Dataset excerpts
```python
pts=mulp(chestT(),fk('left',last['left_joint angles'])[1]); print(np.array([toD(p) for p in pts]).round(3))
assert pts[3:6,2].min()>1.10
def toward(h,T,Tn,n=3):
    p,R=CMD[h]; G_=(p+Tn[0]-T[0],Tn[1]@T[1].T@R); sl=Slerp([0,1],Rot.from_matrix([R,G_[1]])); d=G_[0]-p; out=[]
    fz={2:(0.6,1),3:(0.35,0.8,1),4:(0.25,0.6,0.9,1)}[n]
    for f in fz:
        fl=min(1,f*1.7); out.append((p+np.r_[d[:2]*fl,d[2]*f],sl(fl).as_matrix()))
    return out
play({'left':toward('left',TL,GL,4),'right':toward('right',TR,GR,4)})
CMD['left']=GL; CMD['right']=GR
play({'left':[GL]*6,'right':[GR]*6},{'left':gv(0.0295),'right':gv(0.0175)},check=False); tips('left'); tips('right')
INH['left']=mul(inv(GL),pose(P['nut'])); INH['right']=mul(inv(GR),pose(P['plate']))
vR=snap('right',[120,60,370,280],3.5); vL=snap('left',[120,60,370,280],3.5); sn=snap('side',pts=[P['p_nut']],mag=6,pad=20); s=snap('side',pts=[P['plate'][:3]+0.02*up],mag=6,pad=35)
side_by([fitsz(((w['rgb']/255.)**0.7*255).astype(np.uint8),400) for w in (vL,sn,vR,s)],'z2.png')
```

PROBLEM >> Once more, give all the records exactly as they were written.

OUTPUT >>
```python
pts=mulp(chestT(),fk('left',last['left_joint angles'])[1]); print(np.array([toD(p) for p in pts]).round(3))
assert pts[3:6,2].min()>1.10
def toward(h,T,Tn,n=3):
    p,R=CMD[h]; G_=(p+Tn[0]-T[0],Tn[1]@T[1].T@R); sl=Slerp([0,1],Rot.from_matrix([R,G_[1]])); d=G_[0]-p; out=[]
    fz={2:(0.6,1),3:(0.35,0.8,1),4:(0.25,0.6,0.9,1)}[n]
    for f in fz:
        fl=min(1,f*1.7); out.append((p+np.r_[d[:2]*fl,d[2]*f],sl(fl).as_matrix()))
    return out
play({'left':toward('left',TL,GL,4),'right':toward('right',TR,GR,4)})
CMD['left']=GL; CMD['right']=GR
play({'left':[GL]*6,'right':[GR]*6},{'left':gv(0.0295),'right':gv(0.0175)},check=False); tips('left'); tips('right')
INH['left']=mul(inv(GL),pose(P['nut'])); INH['right']=mul(inv(GR),pose(P['plate']))
vR=snap('right',[120,60,370,280],3.5); vL=snap('left',[120,60,370,280],3.5); sn=snap('side',pts=[P['p_nut']],mag=6,pad=20); s=snap('side',pts=[P['plate'][:3]+0.02*up],mag=6,pad=35)
side_by([fitsz(((w['rgb']/255.)**0.7*255).astype(np.uint8),400) for w in (vL,sn,vR,s)],'z2.png')
```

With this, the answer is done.